Stop and think: Docker was deprecated as a Kubernetes runtime in version 1.24. If Docker is the most popular container tool, why would Kubernetes drop support for it? What does Kubernetes actually need from a runtime?

Kubernetes doesn’t run containers directly—it uses a container runtime:

┌─────────────────────────────────────────────────────────────┐
│ CONTAINER RUNTIME INTERFACE (CRI) │
├─────────────────────────────────────────────────────────────┤
│ │
│ Kubernetes │
│ │ │
│ │ CRI (standard interface) │
│ │ │
│ ┌───────────────┼───────────────┐ │
│ │ │ │ │
│ ▼ ▼ ▼ │
│ ┌──────────┐ ┌──────────┐ ┌──────────┐ │
│ │containerd│ │ CRI-O │ │ Docker │ │
│ │ │ │ │ │(via shim)│ │
│ └──────────┘ └──────────┘ └──────────┘ │
│ │
│ containerd: Default in most K8s distributions │
│ CRI-O: Lightweight, Kubernetes-focused │
│ Docker: Deprecated in K8s 1.24+ │
│ │
└─────────────────────────────────────────────────────────────┘

Key point for KCNA: Kubernetes uses CRI to talk to container runtimes. The most common runtime is containerd.


┌─────────────────────────────────────────────────────────────┐
│ CONTAINER LIFECYCLE │
├─────────────────────────────────────────────────────────────┤
│ │
│ 1. Pull Image │
│ Download image from registry │
│ │ │
│ ▼ │
│ 2. Create Container │
│ Prepare filesystem, namespaces, cgroups │
│ │ │
│ ▼ │
│ 3. Start Container │
│ Execute the container's entry point │
│ │ │
│ ▼ │
│ 4. Running │
│ Container is executing │
│ │ │
│ ┌─────────┴─────────┐ │
│ │ │ │
│ ▼ ▼ │
│ 5a. Stop 5b. Crash │
│ Graceful Unexpected │
│ shutdown termination │
│ │ │ │
│ └─────────┬─────────┘ │
│ │ │
│ ▼ │
│ 6. Remove Container │
│ Clean up resources │
│ │
└─────────────────────────────────────────────────────────────┘

In this exercise, you will interact with a container runtime to understand isolation and image layers. You can use Docker or containerd (nerdctl) if installed on your local machine.

Step 1: Run a Simple Container Start an interactive Alpine Linux container:

Terminal window
docker run -it alpine sh

Step 2: Observe Process Isolation (Namespaces) Inside the container, list the running processes:

Terminal window
ps aux

Notice that the shell (sh) is PID 1. You cannot see the processes running on your host machine due to PID namespace isolation.

Step 3: Exit and Observe Container State Type exit to leave the container.

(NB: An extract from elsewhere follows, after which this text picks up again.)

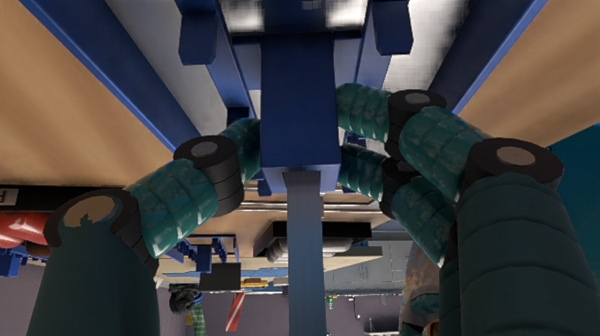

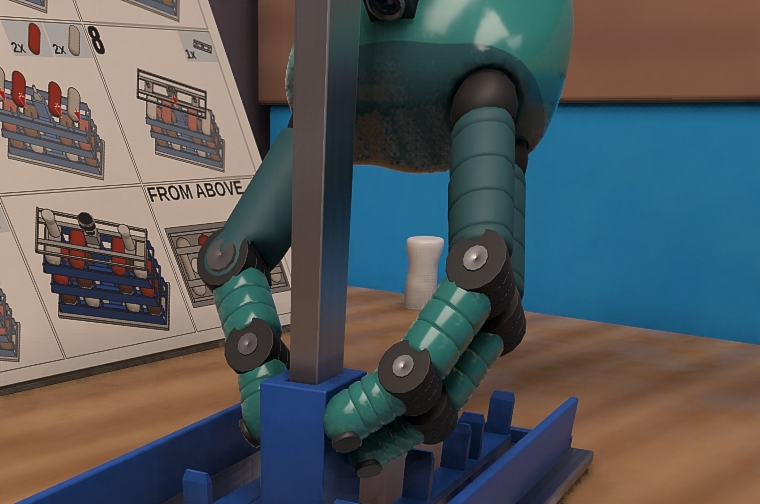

Check if it’s still running:

Terminal window
docker ps -a

The container is in an ‘Exited’ state because its main process (PID 1) terminated.

Step 4: Explore Image Layers Pull an image and inspect its layers:

Terminal window
docker pull nginx:latest
docker image inspect nginx:latest | grep -A 10 "Layers"

You will see multiple SHA256 hashes, each representing a read-only filesystem layer within the union filesystem.

Success Criteria:

  • You successfully started an interactive container.
  • You verified that the container has its own isolated process tree (PID 1).
  • You inspected an image to see its composed layers.

War Story: The “Noisy Neighbor” Outage

Section titled “War Story: The “Noisy Neighbor” Outage”

A financial services company migrated their monolithic application to containers but failed to set resource limits. During a high-traffic event, a minor memory leak in a reporting container caused it to consume 100% of the host node’s RAM. Because no cgroup limits were applied, this single container starved the host’s operating system and all other critical containers running on the same node. The entire node crashed, triggering a cascading failure across the cluster. This outage highlighted a painful lesson: while containers provide namespace isolation out of the box, you must explicitly configure cgroup limits to prevent noisy neighbors from hoarding shared kernel resources.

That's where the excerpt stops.